Last year, a coworker asked me if perhaps I expect too much from other people. I thought about it a moment and said:

No. I do not accept the argument that I’m somehow inherently superior to most others. In fact it is because I know I am not superior that I have high expectations of others.

In the intervening year, I’ve come to see that this belief drives a lot of my management philosophy. In general, I assume the best of people I work with. If someone is not performing, I do not blame them; I blame myself (or whoever their manager is) and systematic problems that they are not in control of (but hopefully ones I am).

Of course people have different innate abilities and experiences. Some people have a high aptitude for certain types of work, and some have chosen a path that may not be a good fit. But the realities of business are that these things can quickly change, and an asset one day can be a liability the next.
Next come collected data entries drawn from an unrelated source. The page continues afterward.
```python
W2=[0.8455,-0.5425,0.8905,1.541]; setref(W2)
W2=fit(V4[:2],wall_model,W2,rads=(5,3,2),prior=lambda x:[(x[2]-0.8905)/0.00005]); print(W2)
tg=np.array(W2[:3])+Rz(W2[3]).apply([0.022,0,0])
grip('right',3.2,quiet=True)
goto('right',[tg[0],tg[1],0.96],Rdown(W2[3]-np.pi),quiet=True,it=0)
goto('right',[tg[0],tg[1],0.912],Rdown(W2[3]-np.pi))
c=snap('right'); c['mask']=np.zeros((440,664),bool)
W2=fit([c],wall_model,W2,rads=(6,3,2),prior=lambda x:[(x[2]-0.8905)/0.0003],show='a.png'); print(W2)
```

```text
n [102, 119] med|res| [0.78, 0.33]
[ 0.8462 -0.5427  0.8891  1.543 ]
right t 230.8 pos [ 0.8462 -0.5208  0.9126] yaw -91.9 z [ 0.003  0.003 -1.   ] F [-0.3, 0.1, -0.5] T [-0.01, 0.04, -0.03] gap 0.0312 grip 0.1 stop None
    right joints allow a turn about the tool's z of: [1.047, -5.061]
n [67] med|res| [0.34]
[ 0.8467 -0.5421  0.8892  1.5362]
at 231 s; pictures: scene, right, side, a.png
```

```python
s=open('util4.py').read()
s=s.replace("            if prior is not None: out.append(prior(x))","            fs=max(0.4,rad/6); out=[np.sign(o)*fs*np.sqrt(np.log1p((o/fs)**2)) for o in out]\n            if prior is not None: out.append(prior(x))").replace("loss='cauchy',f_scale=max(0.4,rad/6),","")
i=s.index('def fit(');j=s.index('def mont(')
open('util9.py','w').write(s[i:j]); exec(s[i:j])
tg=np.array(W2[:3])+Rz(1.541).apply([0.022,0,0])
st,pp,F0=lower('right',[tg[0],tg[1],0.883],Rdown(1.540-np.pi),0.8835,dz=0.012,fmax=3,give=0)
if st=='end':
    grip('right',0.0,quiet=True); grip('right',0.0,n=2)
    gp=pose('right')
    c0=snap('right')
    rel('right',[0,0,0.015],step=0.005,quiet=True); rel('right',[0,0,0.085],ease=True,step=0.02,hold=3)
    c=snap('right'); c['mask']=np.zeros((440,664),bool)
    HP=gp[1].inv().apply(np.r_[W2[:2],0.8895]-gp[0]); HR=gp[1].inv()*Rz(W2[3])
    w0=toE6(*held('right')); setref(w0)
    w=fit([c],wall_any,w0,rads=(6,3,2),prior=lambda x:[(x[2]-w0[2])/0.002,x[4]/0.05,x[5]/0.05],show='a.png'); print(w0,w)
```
When a company has grown past a dozen people, I believe its time to start favoring nurture over nature. If someone isn’t performing, it is management’s problem.

This is true of not just employees, but other managers, and it was specifically about two other managers that this question was posed. The times were a-changin’, but these individuals were in roles they were ill suited for. They simply did not have the experience or competence to drive through the changes that needed to happen. It was up to their (our) management to take responsibility, but instead I heard apologies that “maybe they aren’t the best suited” and other meaningless explanations. I didn’t expect them to magically change; I expected management to do their job: get involved and well, manage!

If I expect something, it’s that people can both teach and learn. If the ability of people to grow is not an organization’s chief expectation- if management is not set up to grow employees, or management is not prepared to mature itself- I can’t imagine what they think their long-term prospects are. Perhaps they aren’t expecting much.